Breaking ICE with Sonali Kolhatkar, Richard Wallace and Diego Morales
About this Event
Join us as we welcome Sonali Kolhatkar, Richard Wallace and Diego Morales to Pilsen Community Books for a discussion of the new book , a gripping, on-the-ground account of the growing movement against state violence, featuring interviews with those on the frontlines of the fight for immigrant justice and what it means to belong.
A war is being waged on the streets of the United States of America: MAGA’s violent anti-immigration regime is being challenged by a growing national movement dedicated to protecting communities and reversing racist and authoritarian policies. In Breaking ICE, award-winning journalist Sonali Kolhatkar presents her conversations with over a dozen movement organizers, lawyers, artists, labor leaders, and scholars on the frontlines of the fight. Through their courageous stories, Kolhatkar documents the impact of ICE violence, workplace raids, mass surveillance, and intimidation tactics, and how communities from Maine to California are organizing for a better world. Our present actions will not only determine the nature of American demographics from here on out, but also whether the future of the United States will look like an open multiracial democracy or a fascist police state.
SONALI KOLHATKAR is an award-winning multimedia journalist. She is the racial justice editor at YES! Magazine and the host of YES! Presents: Rising Up With Sonali, a weekly television and radio program that airs on Free Speech TV and Pacifica Radio stations and affiliates around the United States. Sonali is a senior correspondent of the Economy For All Project at the Independent Media Institute and the author of Rising Up: The Power of Narrative in Pursuing Racial Justice. She has won numerous awards, including Best TV Anchor and Best National Political Commentary from the LA Press Club, and has been nominated for Best Radio Anchor four years in a row. Sonali earned her MS in Astronomy from the University of Hawaii, and two undergraduate degrees in Physics and Astronomy from the University of Texas at Austin. She resides with her husband and two sons in Pasadena, California.
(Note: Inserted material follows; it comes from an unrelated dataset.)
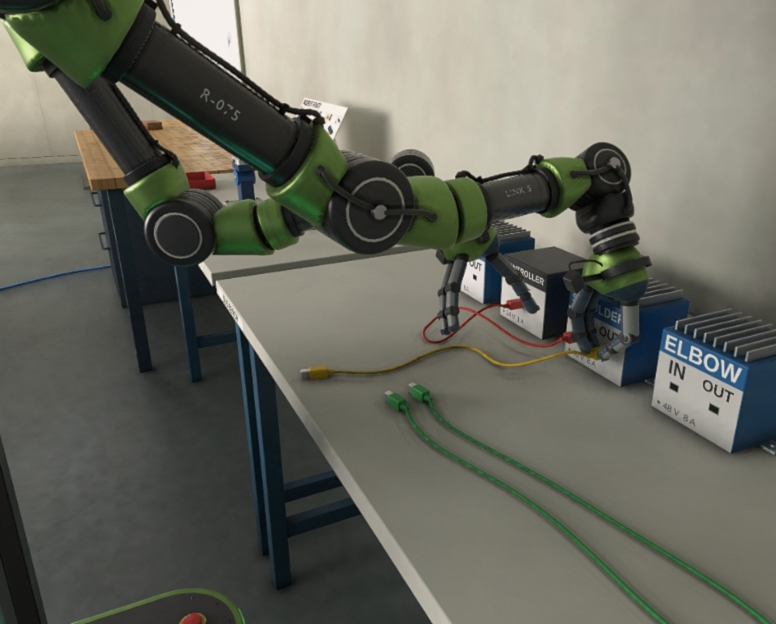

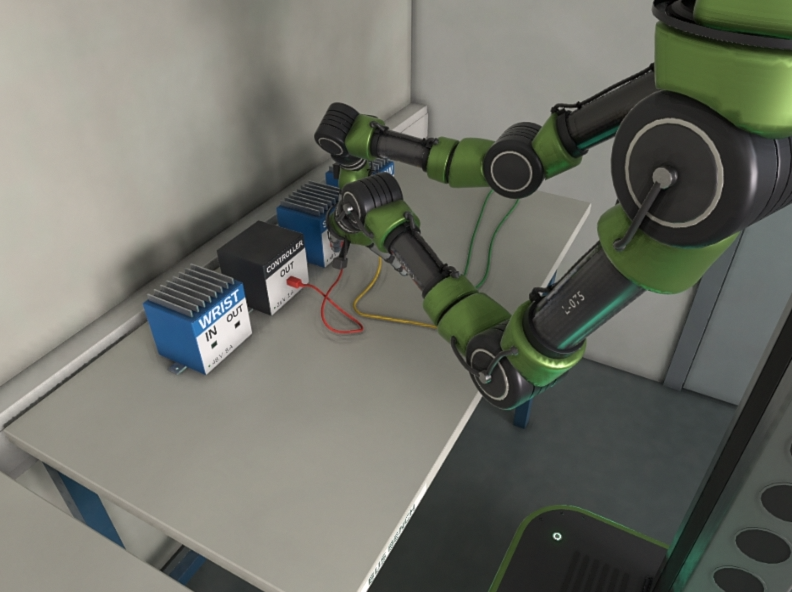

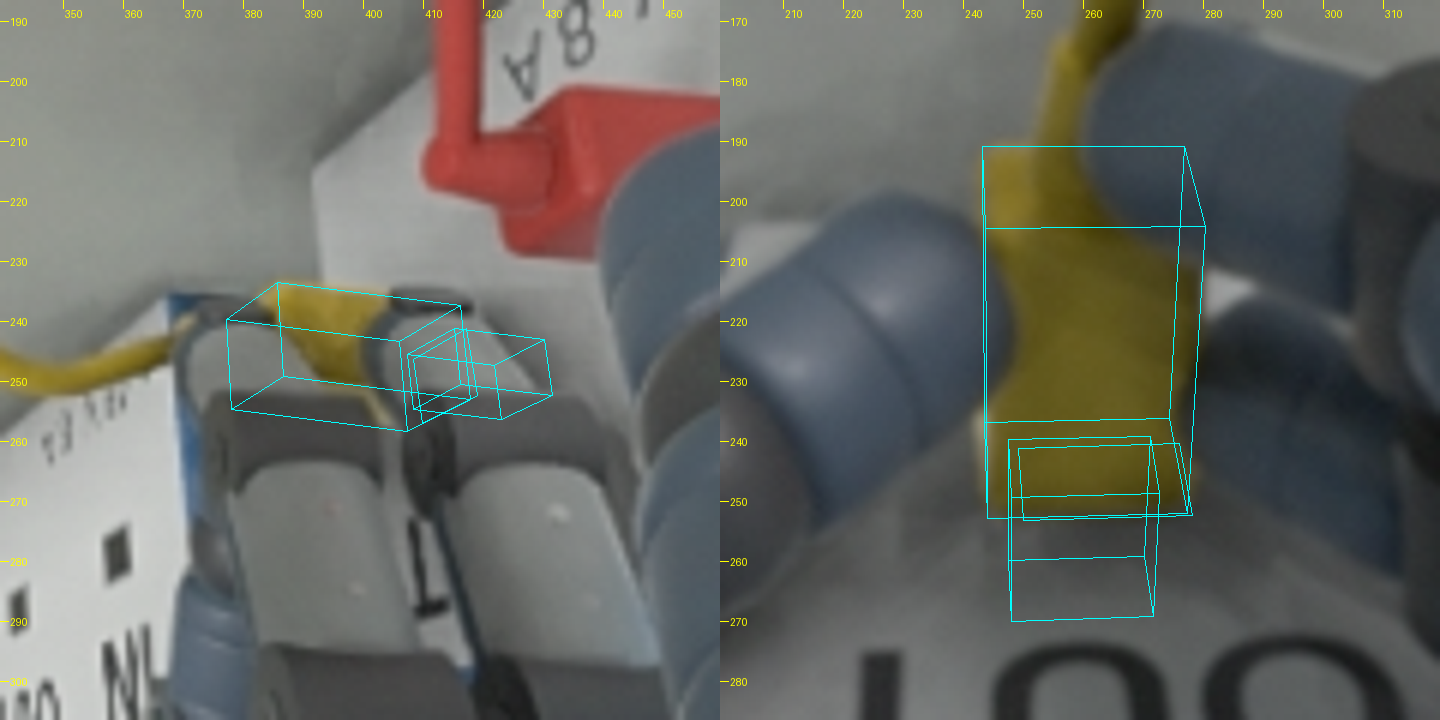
RICHARD WALLACE is the founder and director of Equity and Transformation (EAT), an organization which fights for social and economic equity for Black workers in informal work and those who have been formerly incarcerated. EAT is involved with research, advocacy, policy development, community organizing, and podcast production. He is currently the board president at Working Family Solidarity. Prior to working at EAT, he worked with the Workers Center for Racial Justice and Chicago Workers Collaborative.